What actually causes stalking?
Firstly; we need to understand that the underlying basis of so called stalking is that of the primary mechanism of attachment. I have spoken of the biology of attachment before, but to sum up, we are all generally born wired to make emotional attachments as a primary survival strategy of, not just our species, but throughout a wide variety of species. Generally speaking, although our modern society now provides a safety net, an infant that doesn’t form an emotional bond to a parent figure has little hope of survival. Many factors can lead to a breakdown of the primary attachment.
- Prior to conception; epigenetic factors passed down through changes in DNA in eggs and sperm that can lead to developmental problems in emotional processing and behaviours that may interfere with and sabotage the attachment process.
- In utero (during pregnancy); If the mother is experiencing repetitive stressful environments the foetus in the womb is bombarded by stress associated hormones.

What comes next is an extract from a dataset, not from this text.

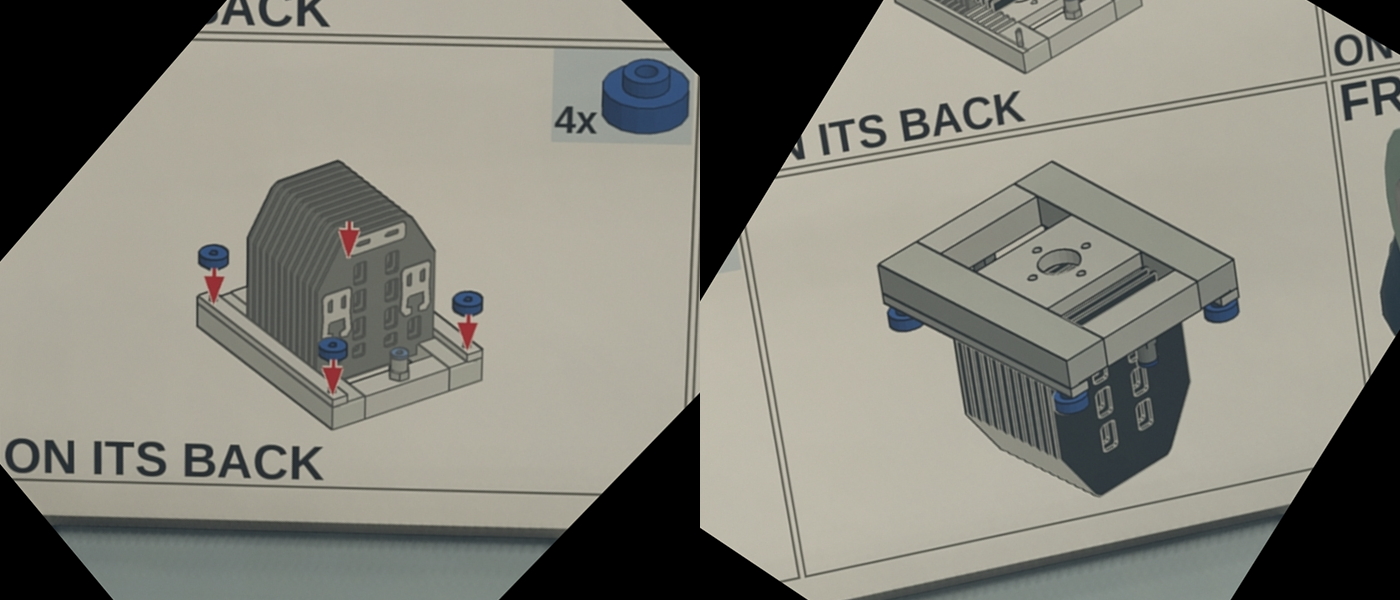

Repeated aggression, for instance, is associated with elevated levels of testosterone, and in turn, elevated levels of testosterone in the womb have recently been linked to the development of autism.
- At birth and during early years; a mother may suffer postpartum depression which interferes with emotional bonding. A combination of 1 & 2 may result in an infant that is difficult to bond with and triggers a mother to be emotionally unavailable. Many other external and internal factors can contribute to a failure to form an emotional bond after birth.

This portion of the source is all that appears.